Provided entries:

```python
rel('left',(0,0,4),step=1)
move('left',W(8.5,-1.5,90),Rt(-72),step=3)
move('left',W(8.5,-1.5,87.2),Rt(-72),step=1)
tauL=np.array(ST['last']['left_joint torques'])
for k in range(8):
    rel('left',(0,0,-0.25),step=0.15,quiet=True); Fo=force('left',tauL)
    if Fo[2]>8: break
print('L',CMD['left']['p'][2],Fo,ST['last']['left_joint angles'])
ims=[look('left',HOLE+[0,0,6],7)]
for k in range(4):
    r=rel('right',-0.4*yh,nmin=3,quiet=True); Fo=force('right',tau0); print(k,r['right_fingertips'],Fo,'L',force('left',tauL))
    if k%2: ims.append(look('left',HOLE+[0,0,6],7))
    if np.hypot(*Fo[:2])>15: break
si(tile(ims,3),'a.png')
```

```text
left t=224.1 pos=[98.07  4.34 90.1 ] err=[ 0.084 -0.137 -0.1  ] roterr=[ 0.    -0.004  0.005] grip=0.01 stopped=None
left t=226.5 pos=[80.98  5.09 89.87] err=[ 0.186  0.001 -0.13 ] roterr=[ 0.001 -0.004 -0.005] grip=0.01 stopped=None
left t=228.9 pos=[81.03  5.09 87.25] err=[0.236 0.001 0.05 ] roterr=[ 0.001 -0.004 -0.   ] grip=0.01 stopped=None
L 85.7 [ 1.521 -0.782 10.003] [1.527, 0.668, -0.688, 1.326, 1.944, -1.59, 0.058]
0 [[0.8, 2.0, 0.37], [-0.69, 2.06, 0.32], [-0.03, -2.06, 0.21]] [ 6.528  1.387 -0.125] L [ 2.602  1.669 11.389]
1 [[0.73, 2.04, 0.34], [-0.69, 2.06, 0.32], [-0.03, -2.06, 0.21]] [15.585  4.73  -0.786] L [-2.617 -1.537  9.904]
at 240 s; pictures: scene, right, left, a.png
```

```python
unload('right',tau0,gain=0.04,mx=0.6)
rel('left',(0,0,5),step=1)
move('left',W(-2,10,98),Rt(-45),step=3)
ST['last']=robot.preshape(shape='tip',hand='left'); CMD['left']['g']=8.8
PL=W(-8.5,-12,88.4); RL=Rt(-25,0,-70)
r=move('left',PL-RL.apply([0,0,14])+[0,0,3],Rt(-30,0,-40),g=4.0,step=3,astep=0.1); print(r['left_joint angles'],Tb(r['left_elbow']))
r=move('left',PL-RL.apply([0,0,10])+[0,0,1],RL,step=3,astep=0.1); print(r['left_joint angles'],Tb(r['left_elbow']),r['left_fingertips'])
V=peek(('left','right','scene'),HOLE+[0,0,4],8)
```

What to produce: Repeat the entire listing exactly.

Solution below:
```python
rel('left',(0,0,4),step=1)
move('left',W(8.5,-1.5,90),Rt(-72),step=3)
move('left',W(8.5,-1.5,87.2),Rt(-72),step=1)
tauL=np.array(ST['last']['left_joint torques'])
for k in range(8):
    rel('left',(0,0,-0.25),step=0.15,quiet=True); Fo=force('left',tauL)
    if Fo[2]>8: break
print('L',CMD['left']['p'][2],Fo,ST['last']['left_joint angles'])
ims=[look('left',HOLE+[0,0,6],7)]
for k in range(4):
    r=rel('right',-0.4*yh,nmin=3,quiet=True); Fo=force('right',tau0); print(k,r['right_fingertips'],Fo,'L',force('left',tauL))
    if k%2: ims.append(look('left',HOLE+[0,0,6],7))
    if np.hypot(*Fo[:2])>15: break
si(tile(ims,3),'a.png')
```

```text
left t=224.1 pos=[98.07  4.34 90.1 ] err=[ 0.084 -0.137 -0.1  ] roterr=[ 0.    -0.004  0.005] grip=0.01 stopped=None
left t=226.5 pos=[80.98  5.09 89.87] err=[ 0.186  0.001 -0.13 ] roterr=[ 0.001 -0.004 -0.005] grip=0.01 stopped=None
left t=228.9 pos=[81.03  5.09 87.25] err=[0.236 0.001 0.05 ] roterr=[ 0.001 -0.004 -0.   ] grip=0.01 stopped=None
L 85.7 [ 1.521 -0.782 10.003] [1.527, 0.668, -0.688, 1.326, 1.944, -1.59, 0.058]
0 [[0.8, 2.0, 0.37], [-0.69, 2.06, 0.32], [-0.03, -2.06, 0.21]] [ 6.528  1.387 -0.125] L [ 2.602  1.669 11.389]
1 [[0.73, 2.04, 0.34], [-0.69, 2.06, 0.32], [-0.03, -2.06, 0.21]] [15.585  4.73  -0.786] L [-2.617 -1.537  9.904]
at 240 s; pictures: scene, right, left, a.png
```

```python
unload('right',tau0,gain=0.04,mx=0.6)
rel('left',(0,0,5),step=1)
move('left',W(-2,10,98),Rt(-45),step=3)
ST['last']=robot.preshape(shape='tip',hand='left'); CMD['left']['g']=8.8
PL=W(-8.5,-12,88.4); RL=Rt(-25,0,-70)
r=move('left',PL-RL.apply([0,0,14])+[0,0,3],Rt(-30,0,-40),g=4.0,step=3,astep=0.1); print(r['left_joint angles'],Tb(r['left_elbow']))
r=move('left',PL-RL.apply([0,0,10])+[0,0,1],RL,step=3,astep=0.1); print(r['left_joint angles'],Tb(r['left_elbow']),r['left_fingertips'])
V=peek(('left','right','scene'),HOLE+[0,0,4],8)
```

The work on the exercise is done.